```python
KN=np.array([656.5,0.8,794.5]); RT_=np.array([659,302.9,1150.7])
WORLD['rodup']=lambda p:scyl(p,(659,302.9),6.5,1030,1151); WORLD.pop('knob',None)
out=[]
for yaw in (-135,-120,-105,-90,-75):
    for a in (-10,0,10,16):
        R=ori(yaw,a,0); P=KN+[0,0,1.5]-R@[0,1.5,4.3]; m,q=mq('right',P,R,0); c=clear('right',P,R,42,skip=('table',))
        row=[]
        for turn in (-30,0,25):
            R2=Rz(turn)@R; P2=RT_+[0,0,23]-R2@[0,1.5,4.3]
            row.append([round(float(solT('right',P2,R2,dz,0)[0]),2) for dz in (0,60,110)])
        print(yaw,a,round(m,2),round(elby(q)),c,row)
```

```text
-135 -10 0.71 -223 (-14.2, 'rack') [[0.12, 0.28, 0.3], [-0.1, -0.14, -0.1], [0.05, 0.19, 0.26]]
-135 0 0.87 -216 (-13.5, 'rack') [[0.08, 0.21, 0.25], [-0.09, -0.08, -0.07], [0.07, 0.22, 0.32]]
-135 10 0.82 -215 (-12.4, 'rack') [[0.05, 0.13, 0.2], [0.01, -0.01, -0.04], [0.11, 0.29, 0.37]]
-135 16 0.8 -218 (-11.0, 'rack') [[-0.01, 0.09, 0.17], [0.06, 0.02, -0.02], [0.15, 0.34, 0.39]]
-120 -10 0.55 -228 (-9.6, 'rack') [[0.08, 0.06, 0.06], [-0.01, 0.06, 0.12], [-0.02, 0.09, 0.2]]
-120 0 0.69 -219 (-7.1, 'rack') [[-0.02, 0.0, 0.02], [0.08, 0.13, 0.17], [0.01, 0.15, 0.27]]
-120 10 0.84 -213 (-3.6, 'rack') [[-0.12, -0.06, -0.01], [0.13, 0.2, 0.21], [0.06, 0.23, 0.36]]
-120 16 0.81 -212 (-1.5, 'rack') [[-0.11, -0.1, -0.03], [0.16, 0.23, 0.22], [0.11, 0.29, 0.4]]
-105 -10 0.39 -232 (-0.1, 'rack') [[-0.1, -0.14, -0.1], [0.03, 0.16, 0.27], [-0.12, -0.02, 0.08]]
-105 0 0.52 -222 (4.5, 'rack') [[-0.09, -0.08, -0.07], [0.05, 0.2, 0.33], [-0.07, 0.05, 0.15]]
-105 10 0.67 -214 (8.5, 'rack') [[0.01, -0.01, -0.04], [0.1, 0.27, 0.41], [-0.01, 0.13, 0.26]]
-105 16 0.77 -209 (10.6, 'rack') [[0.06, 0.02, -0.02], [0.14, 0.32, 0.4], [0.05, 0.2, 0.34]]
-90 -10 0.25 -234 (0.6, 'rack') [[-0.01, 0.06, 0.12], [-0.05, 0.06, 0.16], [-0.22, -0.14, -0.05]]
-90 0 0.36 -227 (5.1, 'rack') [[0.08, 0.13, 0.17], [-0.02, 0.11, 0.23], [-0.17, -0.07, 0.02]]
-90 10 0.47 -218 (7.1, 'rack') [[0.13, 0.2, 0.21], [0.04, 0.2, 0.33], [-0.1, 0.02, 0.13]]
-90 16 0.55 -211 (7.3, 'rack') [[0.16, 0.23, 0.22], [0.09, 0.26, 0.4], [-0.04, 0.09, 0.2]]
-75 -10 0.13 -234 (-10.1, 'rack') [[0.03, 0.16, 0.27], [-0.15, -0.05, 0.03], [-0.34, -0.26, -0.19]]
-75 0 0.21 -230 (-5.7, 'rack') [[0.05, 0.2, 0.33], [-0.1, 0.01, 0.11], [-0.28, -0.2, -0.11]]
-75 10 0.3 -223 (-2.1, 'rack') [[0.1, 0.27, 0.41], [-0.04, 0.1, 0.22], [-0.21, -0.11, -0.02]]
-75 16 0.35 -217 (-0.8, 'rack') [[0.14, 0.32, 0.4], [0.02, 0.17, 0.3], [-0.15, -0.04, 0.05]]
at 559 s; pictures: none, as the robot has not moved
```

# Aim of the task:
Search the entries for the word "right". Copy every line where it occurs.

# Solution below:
        R=ori(yaw,a,0); P=KN+[0,0,1.5]-R@[0,1.5,4.3]; m,q=mq('right',P,R,0); c=clear('right',P,R,42,skip=('table',))
            row.append([round(float(solT('right',P2,R2,dz,0)[0]),2) for dz in (0,60,110)])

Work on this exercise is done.